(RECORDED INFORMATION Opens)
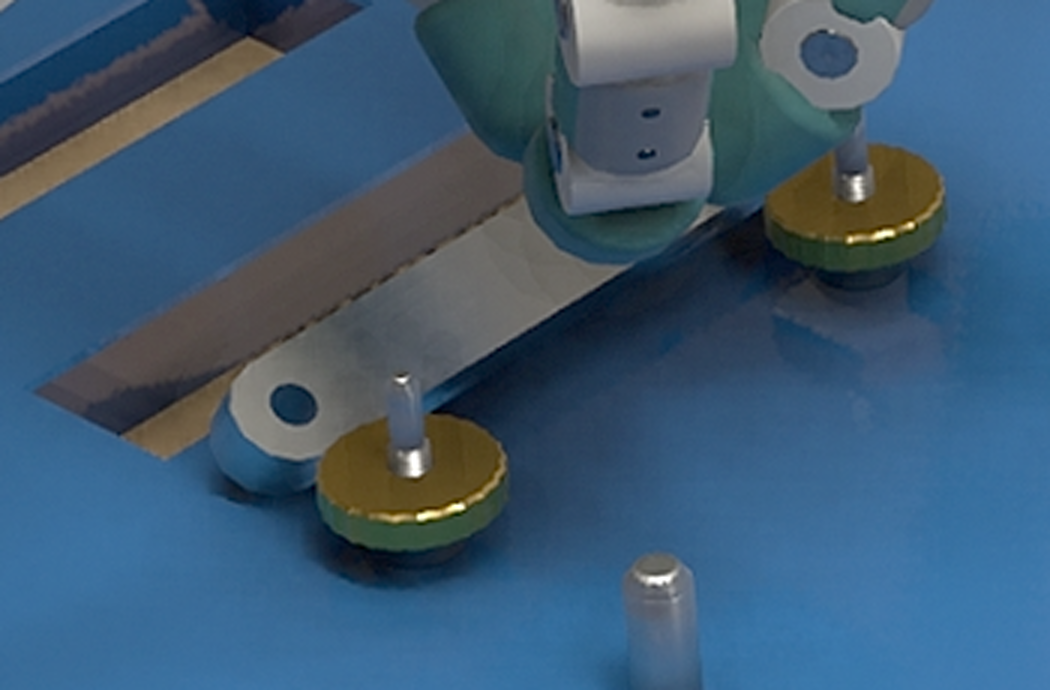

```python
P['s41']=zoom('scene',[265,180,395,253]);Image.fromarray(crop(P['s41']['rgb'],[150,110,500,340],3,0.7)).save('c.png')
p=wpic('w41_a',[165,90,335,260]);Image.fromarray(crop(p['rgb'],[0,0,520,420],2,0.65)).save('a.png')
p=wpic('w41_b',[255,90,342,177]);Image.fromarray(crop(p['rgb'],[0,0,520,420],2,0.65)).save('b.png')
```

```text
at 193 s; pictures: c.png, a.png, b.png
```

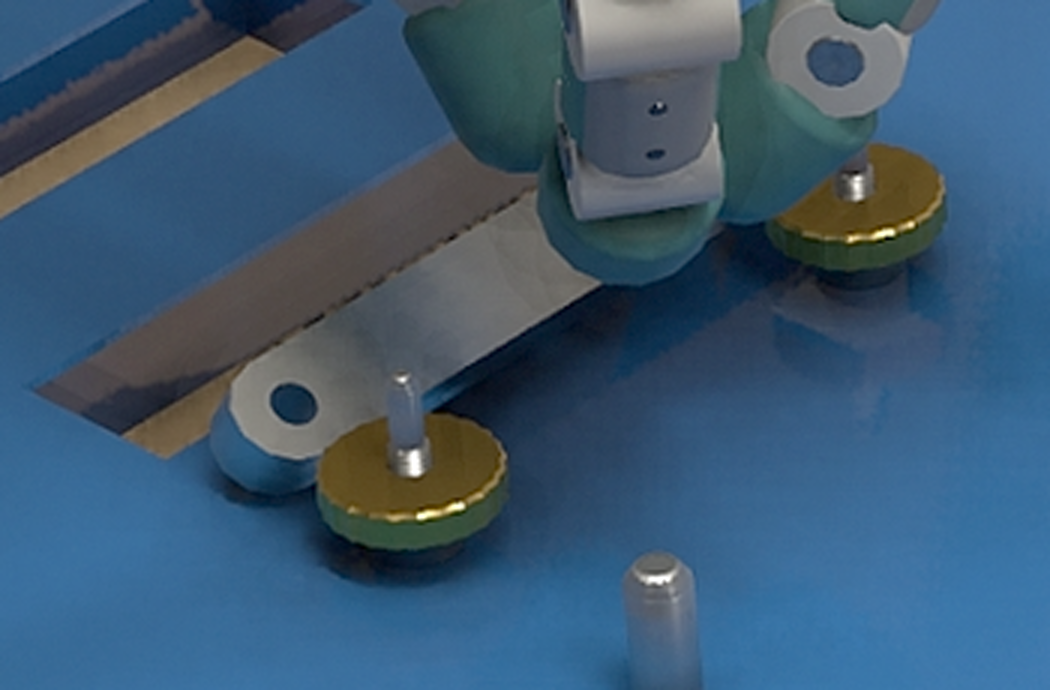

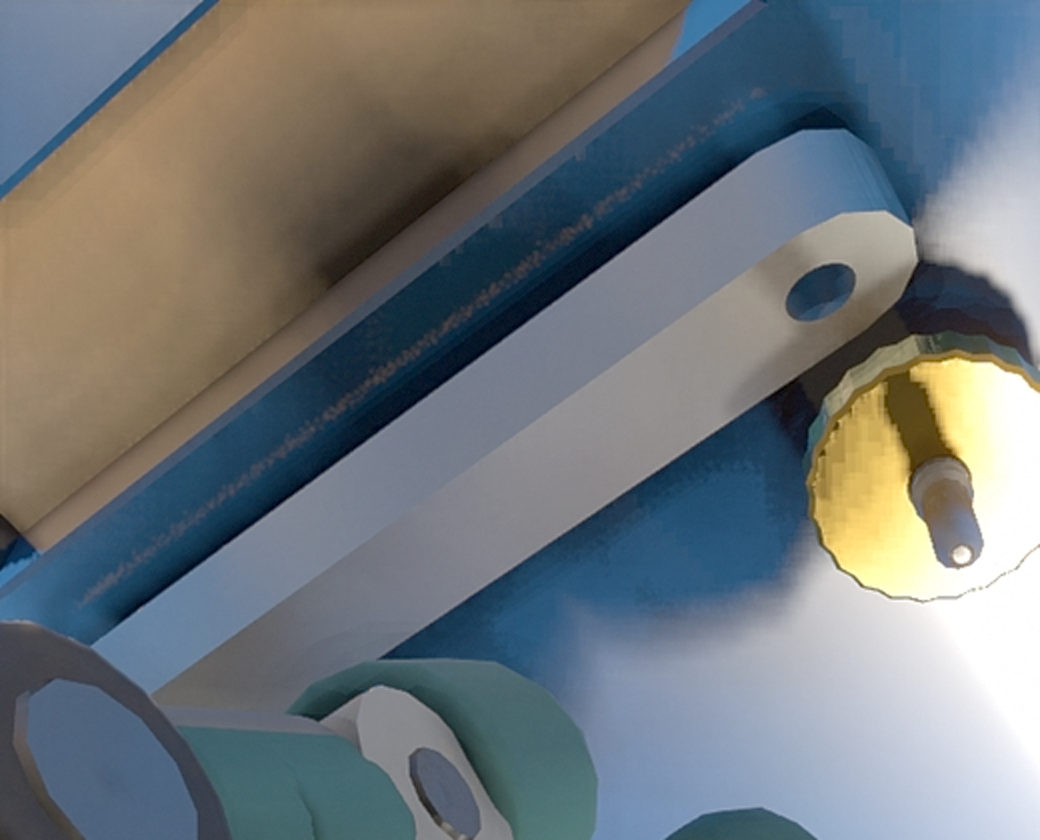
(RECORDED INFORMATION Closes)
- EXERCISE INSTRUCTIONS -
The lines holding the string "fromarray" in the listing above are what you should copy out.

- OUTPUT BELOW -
P['s41']=zoom('scene',[265,180,395,253]);Image.fromarray(crop(P['s41']['rgb'],[150,110,500,340],3,0.7)).save('c.png')
p=wpic('w41_a',[165,90,335,260]);Image.fromarray(crop(p['rgb'],[0,0,520,420],2,0.65)).save('a.png')
p=wpic('w41_b',[255,90,342,177]);Image.fromarray(crop(p['rgb'],[0,0,520,420],2,0.65)).save('b.png')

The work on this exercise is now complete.